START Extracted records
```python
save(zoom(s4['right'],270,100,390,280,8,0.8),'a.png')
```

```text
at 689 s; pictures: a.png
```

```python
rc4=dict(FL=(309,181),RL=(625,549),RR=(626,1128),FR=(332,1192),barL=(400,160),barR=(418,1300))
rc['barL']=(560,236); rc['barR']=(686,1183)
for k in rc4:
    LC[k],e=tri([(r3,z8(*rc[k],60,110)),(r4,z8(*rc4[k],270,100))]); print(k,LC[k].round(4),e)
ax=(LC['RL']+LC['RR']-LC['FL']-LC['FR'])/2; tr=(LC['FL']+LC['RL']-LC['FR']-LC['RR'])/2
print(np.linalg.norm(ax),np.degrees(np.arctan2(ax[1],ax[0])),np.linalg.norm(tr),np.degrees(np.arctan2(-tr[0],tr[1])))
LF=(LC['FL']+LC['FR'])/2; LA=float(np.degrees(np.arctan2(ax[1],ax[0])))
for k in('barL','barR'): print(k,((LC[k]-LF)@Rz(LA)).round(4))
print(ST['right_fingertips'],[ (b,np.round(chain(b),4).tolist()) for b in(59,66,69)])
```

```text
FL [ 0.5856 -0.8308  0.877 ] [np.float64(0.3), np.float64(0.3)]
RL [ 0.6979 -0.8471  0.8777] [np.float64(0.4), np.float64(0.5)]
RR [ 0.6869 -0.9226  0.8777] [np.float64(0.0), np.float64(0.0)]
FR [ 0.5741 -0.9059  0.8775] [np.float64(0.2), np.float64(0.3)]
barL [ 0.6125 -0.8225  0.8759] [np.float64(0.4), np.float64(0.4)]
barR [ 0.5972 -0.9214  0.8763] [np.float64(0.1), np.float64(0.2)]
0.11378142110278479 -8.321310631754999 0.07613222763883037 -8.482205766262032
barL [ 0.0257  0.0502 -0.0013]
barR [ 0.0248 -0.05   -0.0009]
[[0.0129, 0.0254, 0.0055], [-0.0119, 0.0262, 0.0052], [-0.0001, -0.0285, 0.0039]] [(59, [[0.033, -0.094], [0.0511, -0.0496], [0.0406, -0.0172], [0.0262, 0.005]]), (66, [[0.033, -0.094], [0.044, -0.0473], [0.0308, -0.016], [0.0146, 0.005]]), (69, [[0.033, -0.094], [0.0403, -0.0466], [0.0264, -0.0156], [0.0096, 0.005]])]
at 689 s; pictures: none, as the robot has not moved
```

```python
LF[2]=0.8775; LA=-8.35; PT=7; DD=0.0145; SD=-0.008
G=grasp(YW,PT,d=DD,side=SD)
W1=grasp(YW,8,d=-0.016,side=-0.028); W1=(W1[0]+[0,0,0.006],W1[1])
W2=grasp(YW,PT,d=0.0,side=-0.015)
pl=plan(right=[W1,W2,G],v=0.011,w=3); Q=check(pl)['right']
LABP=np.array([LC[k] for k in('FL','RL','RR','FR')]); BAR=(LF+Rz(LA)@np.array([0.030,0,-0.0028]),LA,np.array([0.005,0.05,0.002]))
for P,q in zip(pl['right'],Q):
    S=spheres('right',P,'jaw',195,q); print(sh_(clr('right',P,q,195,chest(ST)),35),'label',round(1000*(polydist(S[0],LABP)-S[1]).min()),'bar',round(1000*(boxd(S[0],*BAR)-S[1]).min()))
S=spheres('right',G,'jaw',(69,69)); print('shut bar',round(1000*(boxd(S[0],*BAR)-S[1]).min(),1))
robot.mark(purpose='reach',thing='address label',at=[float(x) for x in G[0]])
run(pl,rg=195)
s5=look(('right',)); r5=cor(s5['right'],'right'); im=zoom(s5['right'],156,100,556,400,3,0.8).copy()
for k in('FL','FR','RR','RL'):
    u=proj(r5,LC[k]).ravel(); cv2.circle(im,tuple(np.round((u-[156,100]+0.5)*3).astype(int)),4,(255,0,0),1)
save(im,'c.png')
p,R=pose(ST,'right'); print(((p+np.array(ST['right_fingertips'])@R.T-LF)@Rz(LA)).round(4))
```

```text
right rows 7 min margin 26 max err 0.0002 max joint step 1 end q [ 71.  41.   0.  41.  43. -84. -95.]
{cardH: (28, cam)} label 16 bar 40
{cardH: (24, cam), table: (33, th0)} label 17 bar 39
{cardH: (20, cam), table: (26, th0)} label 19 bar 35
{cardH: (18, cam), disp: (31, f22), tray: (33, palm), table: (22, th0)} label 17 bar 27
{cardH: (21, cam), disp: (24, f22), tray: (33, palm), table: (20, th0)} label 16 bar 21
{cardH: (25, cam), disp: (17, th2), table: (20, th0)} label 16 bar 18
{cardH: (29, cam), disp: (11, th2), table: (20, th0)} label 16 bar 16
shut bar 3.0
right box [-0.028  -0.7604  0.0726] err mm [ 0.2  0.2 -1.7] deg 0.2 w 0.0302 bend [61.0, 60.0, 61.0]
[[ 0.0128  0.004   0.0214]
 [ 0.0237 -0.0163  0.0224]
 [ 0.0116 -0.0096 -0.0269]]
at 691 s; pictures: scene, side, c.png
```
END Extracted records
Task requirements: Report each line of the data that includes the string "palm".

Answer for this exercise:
{cardH: (18, cam), disp: (31, f22), tray: (33, palm), table: (22, th0)} label 17 bar 27
{cardH: (21, cam), disp: (24, f22), tray: (33, palm), table: (20, th0)} label 16 bar 21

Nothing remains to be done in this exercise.